Posted by Ronnie on 19th November 2006

(I’ve created a Download page for the tool described in this post, with a short description of prerequisites and how to install it.)

For team development a way is needed to ensure that team members doesn’t inadvertently break the shared code, e.g., a developer forgets to commit all files related to a change, which is something not easily fixable by other developers.

Also, the team might want to run post-compile tasks, such as unit tests, on a dedicated machine to avoid the works-on-my-machine syndrome.

Ideally, the project’s code should always go from one stable state to another so that a developer doesn’t get broken code the next time he synchronizes with source control.

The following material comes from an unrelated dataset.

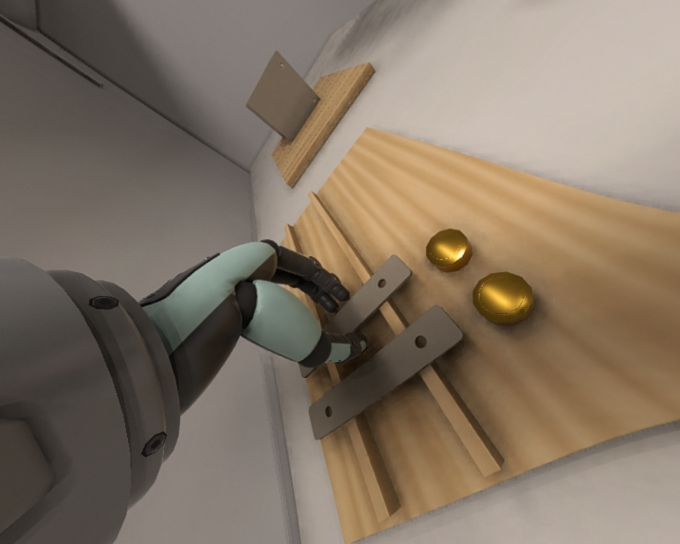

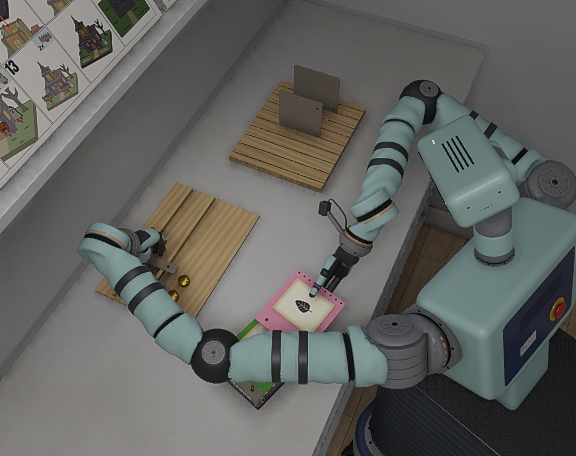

One way to achieve this is by means of continuous integration of changes into the code. Either by rolling your own build script that monitors source control for changes to trigger a build and inform developers of the result or by leveraging an existing continuous integration solution, such as CruiseControl.net (ccnet): a continuous integration server, an asp.net based front-end, and a desktop client.

Although CruiseControl (both the Java and .Net incarnation) appears to be a popular choice among developers, I find it somewhat immature: it violates the dry principle in its projects configuration file and, worst of all, it doesn’t support build queues to ensure that only one of several projects are actually building at once.

It’s not a problem for ccnet itself to perform parallel continuous integration. However, the build chain is no stronger than the weakest link, which in my case is devenv.exe, the Visual Studio executable used by ccnet to build the application (by running devenv.exe from the command line with a couple of arguments, you can leverage the build system within Visual Studio from a script).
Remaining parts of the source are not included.